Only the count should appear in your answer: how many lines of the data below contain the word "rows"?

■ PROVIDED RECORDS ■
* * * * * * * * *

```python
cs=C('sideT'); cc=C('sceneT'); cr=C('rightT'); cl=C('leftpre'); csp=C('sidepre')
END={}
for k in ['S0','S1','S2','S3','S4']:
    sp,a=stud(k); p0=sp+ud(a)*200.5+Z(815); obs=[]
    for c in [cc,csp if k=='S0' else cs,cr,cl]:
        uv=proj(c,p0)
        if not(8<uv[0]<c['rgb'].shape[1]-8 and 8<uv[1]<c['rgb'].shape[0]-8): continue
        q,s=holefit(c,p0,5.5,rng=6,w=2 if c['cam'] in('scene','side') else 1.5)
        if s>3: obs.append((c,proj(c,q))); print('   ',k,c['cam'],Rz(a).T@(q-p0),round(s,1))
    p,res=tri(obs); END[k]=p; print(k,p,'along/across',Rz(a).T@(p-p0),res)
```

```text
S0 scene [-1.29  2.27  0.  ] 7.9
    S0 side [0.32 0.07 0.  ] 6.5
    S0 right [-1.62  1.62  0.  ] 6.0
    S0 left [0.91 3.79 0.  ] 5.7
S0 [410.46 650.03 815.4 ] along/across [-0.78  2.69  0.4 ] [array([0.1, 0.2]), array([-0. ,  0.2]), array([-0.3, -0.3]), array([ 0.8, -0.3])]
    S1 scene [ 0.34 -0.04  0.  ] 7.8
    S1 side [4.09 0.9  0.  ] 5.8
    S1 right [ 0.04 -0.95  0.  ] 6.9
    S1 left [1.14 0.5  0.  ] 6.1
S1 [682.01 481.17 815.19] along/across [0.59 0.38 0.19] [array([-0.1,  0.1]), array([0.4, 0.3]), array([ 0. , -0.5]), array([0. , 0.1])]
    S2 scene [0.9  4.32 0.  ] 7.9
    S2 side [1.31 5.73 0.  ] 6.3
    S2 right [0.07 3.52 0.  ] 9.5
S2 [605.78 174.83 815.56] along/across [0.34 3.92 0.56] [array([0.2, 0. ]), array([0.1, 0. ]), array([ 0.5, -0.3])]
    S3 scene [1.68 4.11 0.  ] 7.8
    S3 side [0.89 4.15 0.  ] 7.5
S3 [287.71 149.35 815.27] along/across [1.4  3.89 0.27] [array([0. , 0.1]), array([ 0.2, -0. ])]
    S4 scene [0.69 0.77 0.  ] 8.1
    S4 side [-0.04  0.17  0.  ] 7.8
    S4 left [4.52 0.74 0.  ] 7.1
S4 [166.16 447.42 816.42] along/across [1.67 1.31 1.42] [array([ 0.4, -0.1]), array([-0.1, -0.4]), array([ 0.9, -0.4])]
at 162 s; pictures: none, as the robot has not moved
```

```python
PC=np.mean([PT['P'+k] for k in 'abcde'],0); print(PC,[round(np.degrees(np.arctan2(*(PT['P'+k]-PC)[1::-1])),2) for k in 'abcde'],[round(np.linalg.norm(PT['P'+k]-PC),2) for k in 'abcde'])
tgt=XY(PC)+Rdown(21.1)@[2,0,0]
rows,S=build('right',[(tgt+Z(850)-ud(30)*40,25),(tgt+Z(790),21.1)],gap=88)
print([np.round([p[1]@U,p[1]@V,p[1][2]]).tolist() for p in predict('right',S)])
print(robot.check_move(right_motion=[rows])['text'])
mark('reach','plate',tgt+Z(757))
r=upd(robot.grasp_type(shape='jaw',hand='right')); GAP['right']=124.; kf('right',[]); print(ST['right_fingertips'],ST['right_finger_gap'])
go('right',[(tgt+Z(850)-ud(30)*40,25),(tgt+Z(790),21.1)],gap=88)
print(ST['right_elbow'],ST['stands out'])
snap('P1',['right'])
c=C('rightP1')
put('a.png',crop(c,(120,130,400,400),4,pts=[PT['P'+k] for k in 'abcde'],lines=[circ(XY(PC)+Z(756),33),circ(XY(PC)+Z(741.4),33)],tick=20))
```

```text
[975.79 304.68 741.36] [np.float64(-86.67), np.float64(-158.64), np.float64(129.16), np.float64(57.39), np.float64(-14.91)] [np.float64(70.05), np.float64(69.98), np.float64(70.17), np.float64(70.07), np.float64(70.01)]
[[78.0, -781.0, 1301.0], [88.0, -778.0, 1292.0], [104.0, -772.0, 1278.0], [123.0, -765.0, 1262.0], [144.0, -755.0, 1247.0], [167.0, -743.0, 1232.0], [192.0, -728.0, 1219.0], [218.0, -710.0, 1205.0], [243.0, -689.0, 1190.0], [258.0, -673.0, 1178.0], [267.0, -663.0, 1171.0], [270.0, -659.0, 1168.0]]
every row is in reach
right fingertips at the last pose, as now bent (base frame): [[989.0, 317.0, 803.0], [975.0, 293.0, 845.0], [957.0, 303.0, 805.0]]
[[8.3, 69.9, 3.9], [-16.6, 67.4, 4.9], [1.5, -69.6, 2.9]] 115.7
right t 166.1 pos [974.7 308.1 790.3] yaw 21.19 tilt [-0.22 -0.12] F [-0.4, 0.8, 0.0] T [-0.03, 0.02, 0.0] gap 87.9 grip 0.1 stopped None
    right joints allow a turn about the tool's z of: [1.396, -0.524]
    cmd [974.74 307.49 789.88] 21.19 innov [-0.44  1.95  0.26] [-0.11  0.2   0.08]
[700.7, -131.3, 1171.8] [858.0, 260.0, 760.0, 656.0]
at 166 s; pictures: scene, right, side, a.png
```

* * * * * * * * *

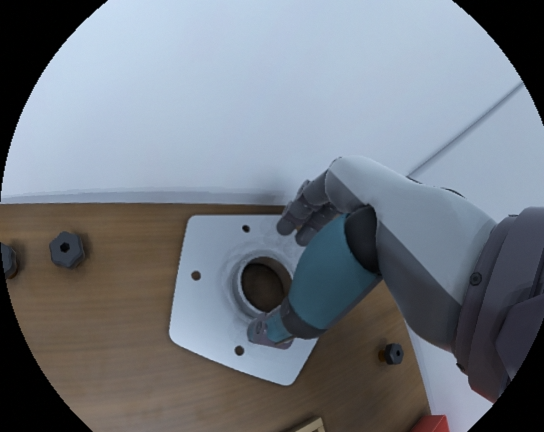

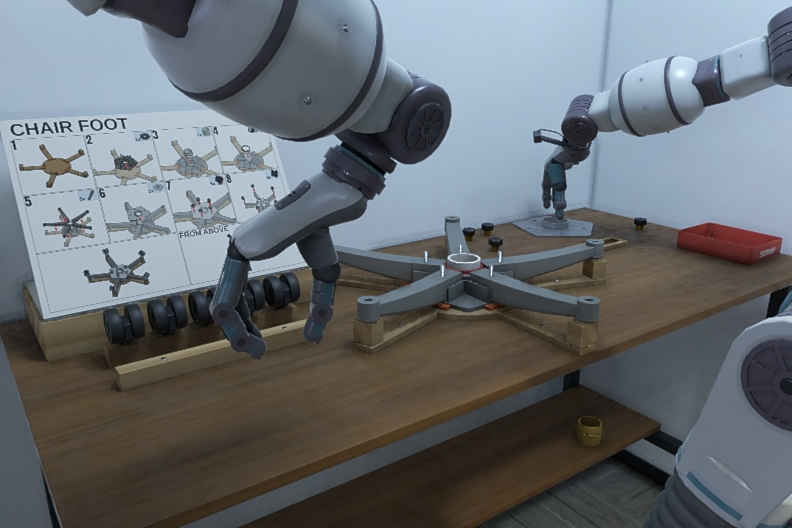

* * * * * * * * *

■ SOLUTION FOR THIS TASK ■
2